On Mon, Nov 1, 2021 at 12:03 PM Coda Highland <chighland@gmail.com> wrote:
On Mon, Nov 1, 2021 at 12:48 PM Alex Light <allight@google.com> wrote:
Lua fails to parse code such as '0.."foo"' because it misinterprets '0.' as the start of a number and fails to recognize the concat operator. The lua syntax indicates this should be permitted.

For example:

% lua
Lua 5.4.3  Copyright (C) 1994-2021 Lua.org, PUC-Rio
> 0 .. "hi"
0hi
> 0.."hi"
stdin:1: malformed number near '0..'

-Alex

The Lua syntax indicates no such thing. The grammar is defined in terms of tokens, and as with the vast majority of programming languages, tokens are always processed as the longest series of consecutive characters that matches a token.
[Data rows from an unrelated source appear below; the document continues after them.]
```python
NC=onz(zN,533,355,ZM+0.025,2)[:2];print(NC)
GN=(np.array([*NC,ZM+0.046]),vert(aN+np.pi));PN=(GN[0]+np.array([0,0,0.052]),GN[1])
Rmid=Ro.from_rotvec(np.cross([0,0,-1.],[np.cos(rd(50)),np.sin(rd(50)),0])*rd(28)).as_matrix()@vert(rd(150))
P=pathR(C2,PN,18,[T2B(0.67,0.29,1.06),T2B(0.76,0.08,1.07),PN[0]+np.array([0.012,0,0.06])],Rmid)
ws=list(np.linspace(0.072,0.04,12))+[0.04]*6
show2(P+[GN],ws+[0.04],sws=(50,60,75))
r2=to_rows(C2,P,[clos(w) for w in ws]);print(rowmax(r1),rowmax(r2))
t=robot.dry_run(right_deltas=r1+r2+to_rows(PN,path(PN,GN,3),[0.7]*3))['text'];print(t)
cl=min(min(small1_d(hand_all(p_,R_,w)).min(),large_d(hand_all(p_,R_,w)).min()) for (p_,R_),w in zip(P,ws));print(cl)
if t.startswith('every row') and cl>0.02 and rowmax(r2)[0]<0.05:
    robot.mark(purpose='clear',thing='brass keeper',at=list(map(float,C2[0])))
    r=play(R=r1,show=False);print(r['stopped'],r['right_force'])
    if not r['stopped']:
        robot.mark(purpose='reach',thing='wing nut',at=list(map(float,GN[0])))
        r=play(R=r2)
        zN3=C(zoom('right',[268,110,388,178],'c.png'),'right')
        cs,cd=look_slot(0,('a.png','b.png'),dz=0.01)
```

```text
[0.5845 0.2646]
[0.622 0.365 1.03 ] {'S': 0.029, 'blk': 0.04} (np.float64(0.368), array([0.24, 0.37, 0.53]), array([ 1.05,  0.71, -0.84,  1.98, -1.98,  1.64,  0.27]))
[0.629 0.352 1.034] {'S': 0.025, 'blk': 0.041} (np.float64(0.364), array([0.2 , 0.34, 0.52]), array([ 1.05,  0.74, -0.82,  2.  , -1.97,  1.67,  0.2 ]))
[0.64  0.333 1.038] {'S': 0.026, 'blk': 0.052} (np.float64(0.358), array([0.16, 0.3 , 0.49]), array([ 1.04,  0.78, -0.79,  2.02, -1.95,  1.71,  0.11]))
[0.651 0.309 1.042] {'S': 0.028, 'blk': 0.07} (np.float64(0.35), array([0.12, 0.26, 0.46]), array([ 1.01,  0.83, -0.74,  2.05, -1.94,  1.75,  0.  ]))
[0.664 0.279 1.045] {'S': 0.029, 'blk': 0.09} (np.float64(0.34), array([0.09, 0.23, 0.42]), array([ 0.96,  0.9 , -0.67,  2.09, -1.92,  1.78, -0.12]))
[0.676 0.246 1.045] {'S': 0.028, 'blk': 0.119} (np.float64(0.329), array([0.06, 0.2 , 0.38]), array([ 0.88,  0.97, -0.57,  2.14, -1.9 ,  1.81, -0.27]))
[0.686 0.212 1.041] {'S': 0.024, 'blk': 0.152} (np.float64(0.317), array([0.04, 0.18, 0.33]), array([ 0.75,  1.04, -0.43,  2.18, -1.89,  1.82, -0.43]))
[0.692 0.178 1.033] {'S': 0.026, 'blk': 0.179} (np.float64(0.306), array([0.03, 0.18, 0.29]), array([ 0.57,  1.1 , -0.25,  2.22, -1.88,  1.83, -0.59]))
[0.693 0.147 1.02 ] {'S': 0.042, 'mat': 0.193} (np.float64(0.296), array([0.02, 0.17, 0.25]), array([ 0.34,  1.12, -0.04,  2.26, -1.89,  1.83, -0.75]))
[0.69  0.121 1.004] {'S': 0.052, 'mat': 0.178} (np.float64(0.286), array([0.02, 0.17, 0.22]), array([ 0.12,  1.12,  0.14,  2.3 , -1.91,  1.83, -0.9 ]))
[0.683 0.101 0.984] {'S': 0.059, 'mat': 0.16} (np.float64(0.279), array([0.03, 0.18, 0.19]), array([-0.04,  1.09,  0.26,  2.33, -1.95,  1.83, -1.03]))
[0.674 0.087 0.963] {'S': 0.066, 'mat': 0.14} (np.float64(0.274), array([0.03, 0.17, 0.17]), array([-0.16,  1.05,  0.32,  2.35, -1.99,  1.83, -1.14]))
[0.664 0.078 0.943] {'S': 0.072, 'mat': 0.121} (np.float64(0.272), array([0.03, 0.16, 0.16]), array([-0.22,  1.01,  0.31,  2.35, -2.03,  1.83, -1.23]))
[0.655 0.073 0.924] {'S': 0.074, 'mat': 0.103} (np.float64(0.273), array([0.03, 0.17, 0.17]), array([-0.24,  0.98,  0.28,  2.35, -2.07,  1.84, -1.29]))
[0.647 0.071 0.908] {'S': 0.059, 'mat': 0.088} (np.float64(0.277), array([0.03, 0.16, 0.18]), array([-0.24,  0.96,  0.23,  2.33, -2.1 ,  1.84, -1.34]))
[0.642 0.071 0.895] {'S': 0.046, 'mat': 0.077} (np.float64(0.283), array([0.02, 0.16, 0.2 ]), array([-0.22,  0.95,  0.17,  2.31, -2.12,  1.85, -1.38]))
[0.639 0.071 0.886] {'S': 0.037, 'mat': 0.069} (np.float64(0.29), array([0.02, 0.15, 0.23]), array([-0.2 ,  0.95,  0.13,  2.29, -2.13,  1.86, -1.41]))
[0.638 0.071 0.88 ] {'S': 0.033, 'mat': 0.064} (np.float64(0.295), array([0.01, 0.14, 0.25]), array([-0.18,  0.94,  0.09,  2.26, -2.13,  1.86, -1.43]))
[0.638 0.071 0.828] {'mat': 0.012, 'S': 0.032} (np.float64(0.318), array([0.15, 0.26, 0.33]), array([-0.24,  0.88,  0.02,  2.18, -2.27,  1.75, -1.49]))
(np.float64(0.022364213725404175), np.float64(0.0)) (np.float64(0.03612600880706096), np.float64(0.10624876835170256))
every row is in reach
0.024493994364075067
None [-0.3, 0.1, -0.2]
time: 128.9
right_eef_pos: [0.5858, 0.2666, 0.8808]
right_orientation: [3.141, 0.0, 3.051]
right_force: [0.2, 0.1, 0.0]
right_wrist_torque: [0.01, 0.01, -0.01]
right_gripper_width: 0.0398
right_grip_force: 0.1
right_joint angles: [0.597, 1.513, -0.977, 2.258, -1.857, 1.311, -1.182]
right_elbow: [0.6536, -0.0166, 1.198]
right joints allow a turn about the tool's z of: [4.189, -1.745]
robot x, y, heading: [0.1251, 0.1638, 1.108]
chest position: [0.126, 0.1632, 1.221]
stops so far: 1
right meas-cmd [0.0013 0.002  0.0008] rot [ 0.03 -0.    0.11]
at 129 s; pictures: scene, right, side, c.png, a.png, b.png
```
Otherwise, it would be ambiguous whether << is the left-shift operator or two less-than operators side by side. "0." matches the definition of a Numeral token, being a numeric constant with a radix point, therefore it must be parsed as a Numeral. However, the documentation only permits a Numeral to contain *A* radix point, so the appearance of a second radix point means that the token is malformed.
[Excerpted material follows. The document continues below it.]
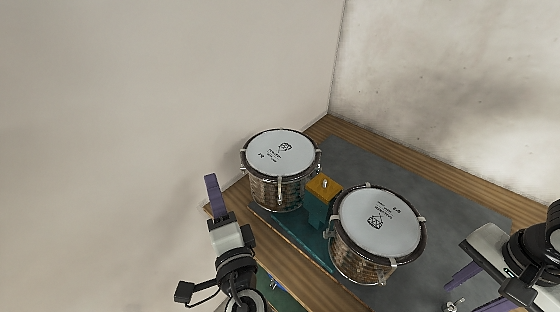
Now, the argument could be made that the second . should be interpreted as the start of a new token because including it would no longer match a token. C and _javascript_ both parse "0.." as meaning the floating-point constant 0, followed by the dot operator. However, that would still make the Lua code in your example erroneous, as it would fail with `<name> expected near '"hi"'`. Under no circumstances would that ever be parsed as a concat operator.

The argument could also be made that the definition I gave for a token above is not explicitly noted in the Lua documentation, making it a documentation defect. This is plausibly true, and it's up to the PUC-Rio team to decide if it's necessary to add such a call-out or if it's sufficient to assume that it's consistent with the way it's done in other languages. (The documentation also doesn't define what a numeric constant is aside from saying that it can have an optional fractional part and an optional decimal exponent. We reasonably assume that a numeric constant is formed of the ASCII digits 0 through 9.)

/s/ Adam

Precedence is a grammar-level thing. Tokenizing the code happens before you get to the grammar. `..` does not have precedence over `.` when parsing names. It is merely longer, and as I said the tokenizer extracts the longest token it can from the input. Lua doesn't even know that it's looking at names on both sides when it decides that `..` is the concat operator there.

Another example where whitespace distinguishes between tokens is -- [[ versus --[[. The former is a line comment that's ignoring what would otherwise be the start of a long string. The latter is the beginning of a block comment.

One place where whitespace does NOT distinguish between parses when you might expect it to is this example from the documentation (section 3.3.1):

a = b + c
(print or io.write)('done')

This is parsed as calling c as a function! You have to use a non-whitespace token to disambiguate here, such as a semicolon or a do/end block.

(To go off on a tangent: In C++, the > symbol is used as a bracket in addition to being used as a comparison operator and part of the right-shift operator. Until C++11, if you had nested <> brackets, you had to manually insert whitespace so that it was > > instead of >>, because the tokenizer would always parse >> as the right shift operator. C++11 made it mandatory to be able to leave out that whitespace. The grammar was, in effect, altered to allow the right shift operator to close two angle brackets, although there are other ways you could modify the parser to get the same effect. However, as a consequence, if you want to use the right shift operator inside of angle brackets, you must put the _expression_ in parentheses, which breaks source code compatibility!)